Голубой теплый свет материных глаз неустанно ласкал отца. Мать неотрывно, тревожно – радостно всматривалась в его темное, каменно – ледяное лицо, и от ее ласки и слов точно оттаивал батя, начинал расспрашивать, шевелить усами, как таракан, усмехаться. А она пуще тараторила, прямо чесала языком, словно Марья Бубенец, и только меловые губы ее не всегда слушались, раскрывались и двигались иногда как бы с трудом, через силу.
Отец, довольный, покосился на пикейное покрывало на кровати, оглядел на полу домотканую дерюжку.
– Это кто же в горке стекло разбил? – поинтересовался он.

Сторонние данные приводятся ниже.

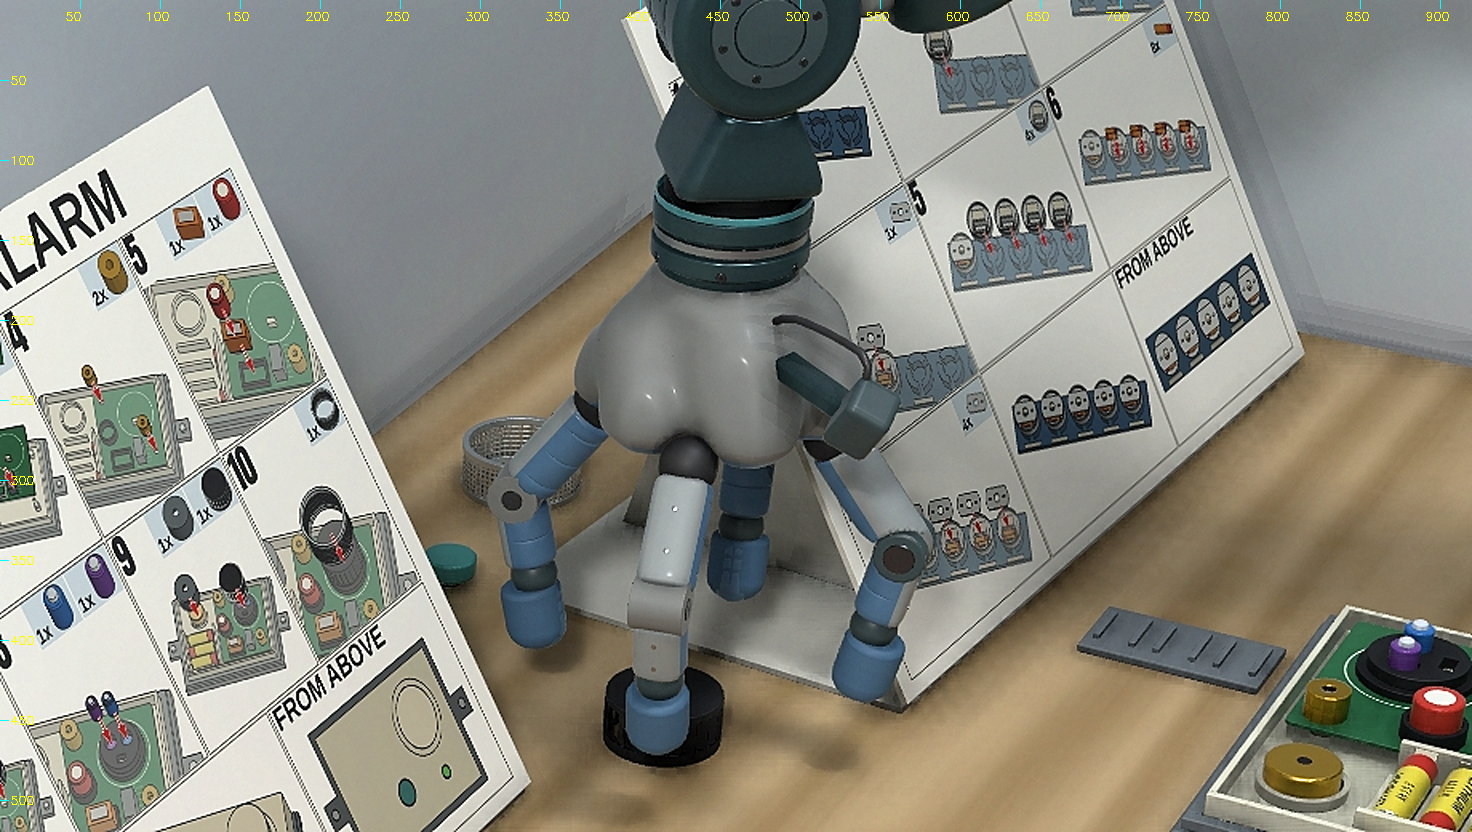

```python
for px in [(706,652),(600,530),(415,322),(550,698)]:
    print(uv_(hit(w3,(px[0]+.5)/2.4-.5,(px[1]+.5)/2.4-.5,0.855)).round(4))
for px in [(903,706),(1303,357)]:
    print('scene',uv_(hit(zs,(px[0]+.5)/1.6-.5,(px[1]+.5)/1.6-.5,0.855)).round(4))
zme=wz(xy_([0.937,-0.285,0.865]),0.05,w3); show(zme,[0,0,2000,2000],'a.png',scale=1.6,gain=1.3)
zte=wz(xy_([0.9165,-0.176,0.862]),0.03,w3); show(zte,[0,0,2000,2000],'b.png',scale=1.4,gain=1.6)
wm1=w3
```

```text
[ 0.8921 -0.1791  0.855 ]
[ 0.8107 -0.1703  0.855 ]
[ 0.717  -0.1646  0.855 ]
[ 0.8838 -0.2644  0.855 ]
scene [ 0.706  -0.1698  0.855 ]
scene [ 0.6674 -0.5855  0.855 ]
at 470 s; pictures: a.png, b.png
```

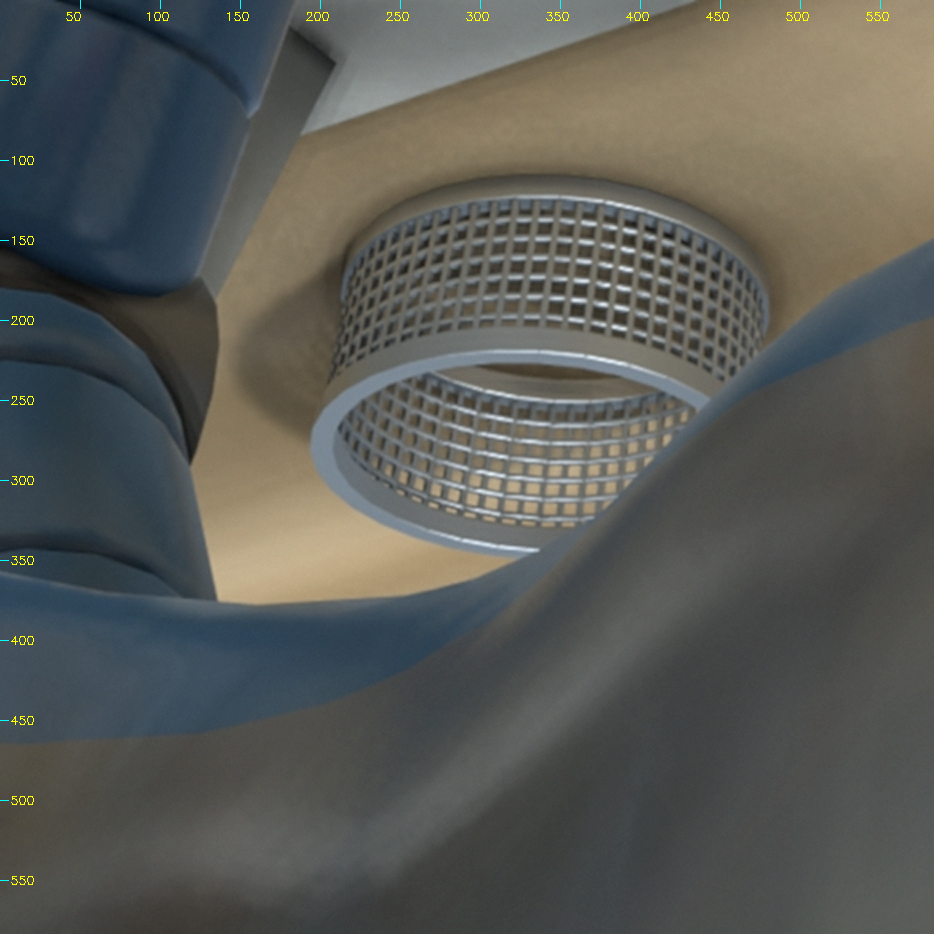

– Да меня угораздило! – весело призналась мать. – На пасху мыла, перестаралась, раздавила… треснуло, окаянное!
– Помнится, на чердаке, в омялье, под досками, спрятал я запасное стекло.
– Лежит целехонько, – еще веселей отозвалась мать.
– Ну, завтра вставлю.
Шурка заметил: отец совсем не говорит о войне и о себе, будто и вправду не с фронта, не из госпиталя без ног явился он, а из Питера прикатил. И это почему‑то тревожило Шурку. Ему смерть хотелось расспросить батю про войну, как он немцев и австрийцев колошматил и как его ранило, но он догадывался, что такие разговоры отчего‑то неприятны отцу.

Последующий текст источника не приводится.